The adjustments of portfolios carried out by investment funds cause non-fundamental flows, and even the technical analysis is less valid on these types of days, say market analysts.
And that is what we have been able to witness recently.
Stock markets have suffered considerable losses in both Europe and the United States. The falls have been precipitated with the publication of the jobless claims data in the United States, for yet another week, it showed an impressive figure close to 4 Million.
USA500 was down more than 2% on the day but still far from breaking the last bullish leg that would start to break with a close below 2856.
But, in reality, the catalyst for the fall cannot be attributed to this figure, especially if we consider that the previous day several more significant indicators had been published, such as GDP, with a considerable and worrying decrease, which the market did not take it into account.
The arguments against the excess of optimism that has prevailed in the market are accumulating as the economic figures are published beyond the statistics on the evolution of the contagion curve and the plans to reopen the economy. As more data is known, the reality will be different.
In Europe, the GDP has also been published with a drop of 3.8%.
The ECB has not changed its monetary policy, with the only exception of modifying the interest rates of the TLTROs, the liquidity that it provides to financial institutions for credit operations.
Although it has been firmer in its determination to do everything necessary to support the financial system and the economy, the market reacted negatively.

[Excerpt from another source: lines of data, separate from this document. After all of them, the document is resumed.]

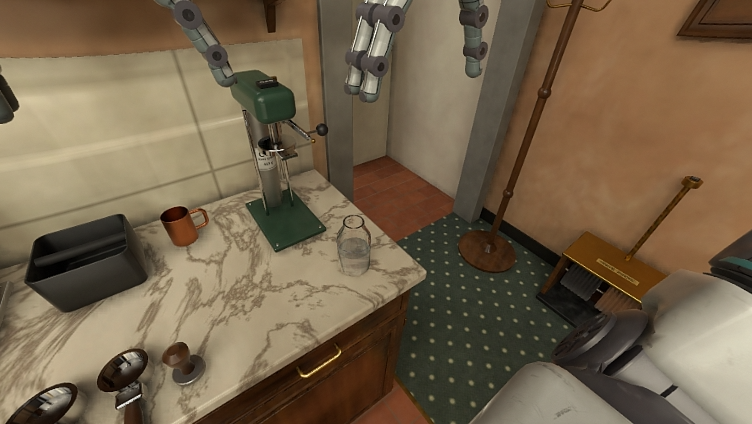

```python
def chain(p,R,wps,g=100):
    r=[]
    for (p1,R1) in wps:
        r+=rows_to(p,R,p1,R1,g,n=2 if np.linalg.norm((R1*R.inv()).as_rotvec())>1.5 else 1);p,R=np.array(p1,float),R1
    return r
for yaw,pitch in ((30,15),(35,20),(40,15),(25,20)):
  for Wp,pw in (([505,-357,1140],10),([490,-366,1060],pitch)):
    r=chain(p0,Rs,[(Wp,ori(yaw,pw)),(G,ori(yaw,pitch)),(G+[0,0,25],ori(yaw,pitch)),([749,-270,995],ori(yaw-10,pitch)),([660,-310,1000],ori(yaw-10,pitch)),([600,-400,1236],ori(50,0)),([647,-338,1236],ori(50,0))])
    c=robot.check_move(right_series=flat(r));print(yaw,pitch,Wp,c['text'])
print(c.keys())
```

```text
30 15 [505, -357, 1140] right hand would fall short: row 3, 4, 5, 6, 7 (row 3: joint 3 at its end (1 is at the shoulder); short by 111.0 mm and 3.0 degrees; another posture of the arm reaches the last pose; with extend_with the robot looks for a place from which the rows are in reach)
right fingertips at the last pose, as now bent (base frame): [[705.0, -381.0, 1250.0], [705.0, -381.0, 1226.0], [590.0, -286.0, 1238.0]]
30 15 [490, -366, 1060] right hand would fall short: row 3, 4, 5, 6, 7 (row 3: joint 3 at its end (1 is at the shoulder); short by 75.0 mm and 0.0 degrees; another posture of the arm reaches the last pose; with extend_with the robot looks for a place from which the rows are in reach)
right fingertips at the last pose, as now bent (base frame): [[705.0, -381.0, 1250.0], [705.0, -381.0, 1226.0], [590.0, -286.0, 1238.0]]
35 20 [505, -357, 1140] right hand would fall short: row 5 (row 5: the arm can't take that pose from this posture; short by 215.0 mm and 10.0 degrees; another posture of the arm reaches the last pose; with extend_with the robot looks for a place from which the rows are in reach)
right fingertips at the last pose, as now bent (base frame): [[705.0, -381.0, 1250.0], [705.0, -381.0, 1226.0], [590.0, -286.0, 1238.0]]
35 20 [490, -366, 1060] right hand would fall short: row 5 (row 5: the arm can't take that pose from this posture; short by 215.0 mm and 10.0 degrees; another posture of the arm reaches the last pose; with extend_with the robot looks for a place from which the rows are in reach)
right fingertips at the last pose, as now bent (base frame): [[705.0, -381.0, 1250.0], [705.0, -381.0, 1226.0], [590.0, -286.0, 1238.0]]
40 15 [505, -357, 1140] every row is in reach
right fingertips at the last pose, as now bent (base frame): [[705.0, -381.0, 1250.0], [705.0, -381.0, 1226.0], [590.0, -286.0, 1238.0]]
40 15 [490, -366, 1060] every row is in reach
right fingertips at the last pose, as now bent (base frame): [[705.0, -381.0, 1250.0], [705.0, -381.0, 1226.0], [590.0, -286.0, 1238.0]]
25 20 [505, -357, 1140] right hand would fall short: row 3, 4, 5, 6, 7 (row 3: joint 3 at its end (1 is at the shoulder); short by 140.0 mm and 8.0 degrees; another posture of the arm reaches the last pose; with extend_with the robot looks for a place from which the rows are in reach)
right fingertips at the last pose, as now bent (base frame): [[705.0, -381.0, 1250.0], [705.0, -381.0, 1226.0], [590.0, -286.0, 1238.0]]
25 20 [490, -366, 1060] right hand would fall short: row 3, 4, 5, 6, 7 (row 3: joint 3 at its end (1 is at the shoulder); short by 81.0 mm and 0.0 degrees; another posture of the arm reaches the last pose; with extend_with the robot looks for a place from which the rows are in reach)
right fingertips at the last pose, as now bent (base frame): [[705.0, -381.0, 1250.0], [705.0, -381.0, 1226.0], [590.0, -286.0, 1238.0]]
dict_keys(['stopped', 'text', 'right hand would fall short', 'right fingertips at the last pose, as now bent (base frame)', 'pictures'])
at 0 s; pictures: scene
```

The fall of Italian bonds, the most vulnerable country due to its excess of debt over GDP, made the stock markets fall sharp close to 3%.
Germany30 slumped 2.8% and lost the support level of 10,861 points.

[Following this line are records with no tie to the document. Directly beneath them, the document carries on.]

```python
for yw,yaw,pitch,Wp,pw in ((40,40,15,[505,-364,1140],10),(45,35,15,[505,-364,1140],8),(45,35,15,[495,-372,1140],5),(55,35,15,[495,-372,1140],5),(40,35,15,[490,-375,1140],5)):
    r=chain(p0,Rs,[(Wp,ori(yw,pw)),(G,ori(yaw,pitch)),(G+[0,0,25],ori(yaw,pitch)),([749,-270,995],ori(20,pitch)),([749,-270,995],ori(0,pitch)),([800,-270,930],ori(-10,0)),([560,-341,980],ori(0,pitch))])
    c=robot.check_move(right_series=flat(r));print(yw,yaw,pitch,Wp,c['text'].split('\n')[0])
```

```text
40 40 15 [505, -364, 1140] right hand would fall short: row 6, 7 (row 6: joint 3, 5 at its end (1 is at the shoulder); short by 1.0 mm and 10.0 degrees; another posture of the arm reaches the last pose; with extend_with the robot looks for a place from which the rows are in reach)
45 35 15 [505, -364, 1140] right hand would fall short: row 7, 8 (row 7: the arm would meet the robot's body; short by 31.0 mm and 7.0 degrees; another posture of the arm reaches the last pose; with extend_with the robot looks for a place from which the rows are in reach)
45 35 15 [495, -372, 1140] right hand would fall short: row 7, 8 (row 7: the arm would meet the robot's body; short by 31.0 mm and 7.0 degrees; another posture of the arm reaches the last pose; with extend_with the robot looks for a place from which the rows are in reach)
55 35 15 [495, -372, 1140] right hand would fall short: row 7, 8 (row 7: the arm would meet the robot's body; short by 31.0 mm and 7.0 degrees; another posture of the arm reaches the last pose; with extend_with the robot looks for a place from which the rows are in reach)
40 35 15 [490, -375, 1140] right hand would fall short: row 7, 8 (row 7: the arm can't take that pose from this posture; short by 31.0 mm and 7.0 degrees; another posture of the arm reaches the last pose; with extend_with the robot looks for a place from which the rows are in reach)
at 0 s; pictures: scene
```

The ECB governor, Christine Lagarde, presented the economic forecasts of the Governing Council and, although she recognized that the situation was unprecedented and therefore her evaluation was complicated, she estimated that there could be a drop in the GDP of the Eurozone of up to 12% in this epidemic crisis.
Obviously, in such a dire scenario, the market has considered its 750-billion-euro asset purchase program insufficient and has hit both the stock market and the most vulnerable sovereign bonds.
The Euro initially fell across the board in line with that of other European assets.
Still, from 16.00 CET it experienced a rapid upward movement against most currencies, which has led it to break the resistances that had been operating in previous sessions.
This sudden flow of buying Euros is related to operations settled in the London fixing. They do not have any fundamental cause behind them; quite the contrary, it is a movement against fundamentals very characteristic of the end of the month.
Although from a technical analysis perspective it has given bullish signals, we will have to wait for the evolution of the next few days to be able to properly evaluate them, appreciate market analysts.
EUR/GBP, however, has moved more in line with fundamentals.
The Sterling Pound has also been bought in the market and the EUR/GBP pair has been trading below the level of a broad neckline which, if confirmed to the downside, would open the way to more pronounced losses in this pair. If the weakness of the Euro is confirmed in future sessions, EUR/GBP could experience more substantial losses for fundamental reasons and with a technical scenario that supports it.